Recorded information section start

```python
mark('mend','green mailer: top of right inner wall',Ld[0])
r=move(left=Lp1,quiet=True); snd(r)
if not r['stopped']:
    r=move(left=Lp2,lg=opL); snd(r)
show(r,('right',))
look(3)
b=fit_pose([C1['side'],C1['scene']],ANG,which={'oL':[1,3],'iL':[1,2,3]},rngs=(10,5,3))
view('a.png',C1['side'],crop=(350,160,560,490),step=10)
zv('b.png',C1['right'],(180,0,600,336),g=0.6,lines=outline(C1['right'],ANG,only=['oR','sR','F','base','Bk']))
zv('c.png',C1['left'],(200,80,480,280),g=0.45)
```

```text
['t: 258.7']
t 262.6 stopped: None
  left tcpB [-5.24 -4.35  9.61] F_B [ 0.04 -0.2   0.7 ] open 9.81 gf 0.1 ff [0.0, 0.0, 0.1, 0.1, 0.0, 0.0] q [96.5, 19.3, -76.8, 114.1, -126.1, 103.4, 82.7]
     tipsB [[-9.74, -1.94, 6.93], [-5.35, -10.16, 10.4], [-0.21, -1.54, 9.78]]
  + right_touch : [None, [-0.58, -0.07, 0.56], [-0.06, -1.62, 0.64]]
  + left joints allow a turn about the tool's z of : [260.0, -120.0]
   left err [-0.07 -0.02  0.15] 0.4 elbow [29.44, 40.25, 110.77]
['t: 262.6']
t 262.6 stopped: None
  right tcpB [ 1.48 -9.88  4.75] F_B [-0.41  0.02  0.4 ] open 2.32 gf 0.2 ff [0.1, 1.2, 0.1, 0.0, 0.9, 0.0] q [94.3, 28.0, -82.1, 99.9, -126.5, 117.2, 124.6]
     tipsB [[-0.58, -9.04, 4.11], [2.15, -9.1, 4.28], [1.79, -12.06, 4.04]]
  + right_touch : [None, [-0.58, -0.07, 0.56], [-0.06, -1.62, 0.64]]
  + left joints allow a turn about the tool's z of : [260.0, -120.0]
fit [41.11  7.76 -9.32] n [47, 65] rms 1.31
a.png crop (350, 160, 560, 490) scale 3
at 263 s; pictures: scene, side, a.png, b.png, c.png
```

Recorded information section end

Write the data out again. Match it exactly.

```python
mark('mend','green mailer: top of right inner wall',Ld[0])
r=move(left=Lp1,quiet=True); snd(r)
if not r['stopped']:
    r=move(left=Lp2,lg=opL); snd(r)
show(r,('right',))
look(3)
b=fit_pose([C1['side'],C1['scene']],ANG,which={'oL':[1,3],'iL':[1,2,3]},rngs=(10,5,3))
view('a.png',C1['side'],crop=(350,160,560,490),step=10)
zv('b.png',C1['right'],(180,0,600,336),g=0.6,lines=outline(C1['right'],ANG,only=['oR','sR','F','base','Bk']))
zv('c.png',C1['left'],(200,80,480,280),g=0.45)
```

```text
['t: 258.7']
t 262.6 stopped: None
  left tcpB [-5.24 -4.35  9.61] F_B [ 0.04 -0.2   0.7 ] open 9.81 gf 0.1 ff [0.0, 0.0, 0.1, 0.1, 0.0, 0.0] q [96.5, 19.3, -76.8, 114.1, -126.1, 103.4, 82.7]
     tipsB [[-9.74, -1.94, 6.93], [-5.35, -10.16, 10.4], [-0.21, -1.54, 9.78]]
  + right_touch : [None, [-0.58, -0.07, 0.56], [-0.06, -1.62, 0.64]]
  + left joints allow a turn about the tool's z of : [260.0, -120.0]
   left err [-0.07 -0.02  0.15] 0.4 elbow [29.44, 40.25, 110.77]
['t: 262.6']
t 262.6 stopped: None
  right tcpB [ 1.48 -9.88  4.75] F_B [-0.41  0.02  0.4 ] open 2.32 gf 0.2 ff [0.1, 1.2, 0.1, 0.0, 0.9, 0.0] q [94.3, 28.0, -82.1, 99.9, -126.5, 117.2, 124.6]
     tipsB [[-0.58, -9.04, 4.11], [2.15, -9.1, 4.28], [1.79, -12.06, 4.04]]
  + right_touch : [None, [-0.58, -0.07, 0.56], [-0.06, -1.62, 0.64]]
  + left joints allow a turn about the tool's z of : [260.0, -120.0]
fit [41.11  7.76 -9.32] n [47, 65] rms 1.31
a.png crop (350, 160, 560, 490) scale 3
at 263 s; pictures: scene, side, a.png, b.png, c.png
```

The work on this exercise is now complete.